Tal Streeter’s first works as an artist, while he was living, working,
and exhibiting in New York City galleries and museums in the 1960s,
drew on his Kansas background. These early sculptures were what he
describes as “a distillation, abstractions of the windblown grasses of
the Konza Prairie” and were exhibited in the 1964 New York World’s
Fair and the Whitney Museum of American Art.

In his most recent work, minimalist structures of lines executed in a
combination of heavier and lighter materials move through and define
the space in which they are placed. Streeter says this work departs
from the tradition of non-objective minimalist art by suggesting
stories – for example, the passage from “youth, through middle age,
ending as ‘Ghosts.’” At the same time, the objects can be read as pure
structure, or “lines traveling through space.”

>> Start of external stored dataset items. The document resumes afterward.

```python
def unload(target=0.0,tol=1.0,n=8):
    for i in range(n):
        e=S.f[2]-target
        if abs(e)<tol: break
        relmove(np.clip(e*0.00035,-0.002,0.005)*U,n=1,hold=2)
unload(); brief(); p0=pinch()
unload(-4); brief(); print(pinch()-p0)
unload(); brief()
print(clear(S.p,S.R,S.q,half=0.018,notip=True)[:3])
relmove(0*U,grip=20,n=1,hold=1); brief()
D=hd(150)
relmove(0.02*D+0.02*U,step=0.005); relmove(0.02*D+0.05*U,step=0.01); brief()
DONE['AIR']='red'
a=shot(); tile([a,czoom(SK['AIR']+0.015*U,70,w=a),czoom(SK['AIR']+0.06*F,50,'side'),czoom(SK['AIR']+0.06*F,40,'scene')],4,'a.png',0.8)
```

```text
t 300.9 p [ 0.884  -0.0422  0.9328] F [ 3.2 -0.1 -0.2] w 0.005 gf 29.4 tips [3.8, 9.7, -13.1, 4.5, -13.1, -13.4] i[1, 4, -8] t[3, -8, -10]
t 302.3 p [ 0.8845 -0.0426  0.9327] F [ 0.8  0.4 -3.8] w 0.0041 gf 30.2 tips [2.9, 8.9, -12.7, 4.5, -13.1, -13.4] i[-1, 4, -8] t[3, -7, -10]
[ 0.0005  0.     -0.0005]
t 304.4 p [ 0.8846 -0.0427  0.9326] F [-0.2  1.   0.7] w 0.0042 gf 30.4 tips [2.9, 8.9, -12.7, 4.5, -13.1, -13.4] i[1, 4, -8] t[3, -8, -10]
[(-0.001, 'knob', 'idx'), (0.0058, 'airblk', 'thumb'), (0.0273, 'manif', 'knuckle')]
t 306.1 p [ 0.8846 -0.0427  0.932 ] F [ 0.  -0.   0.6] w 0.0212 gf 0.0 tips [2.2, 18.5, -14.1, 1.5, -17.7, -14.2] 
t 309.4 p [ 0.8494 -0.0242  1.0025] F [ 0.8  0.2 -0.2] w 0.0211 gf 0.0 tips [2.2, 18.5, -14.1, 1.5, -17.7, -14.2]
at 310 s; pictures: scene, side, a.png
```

Streeter was born in Oklahoma City in 1934. His family moved to
Manhattan, Kansas, when he was two years old. He graduated from
Manhattan High School in 1952. Streeter attended the University of
Kansas, earning a BFA and MFA in design and sculpture and teaching
there before moving to New York to work in sculpture. In 1969
Streeter went to Japan to study the art of kite making. Following his
return to the United States two years later, he wrote The Art of the
Japanese Kite, arguably the most influential book about kites ever
published in English. He now lives in New York and Santa Fe, New
Mexico.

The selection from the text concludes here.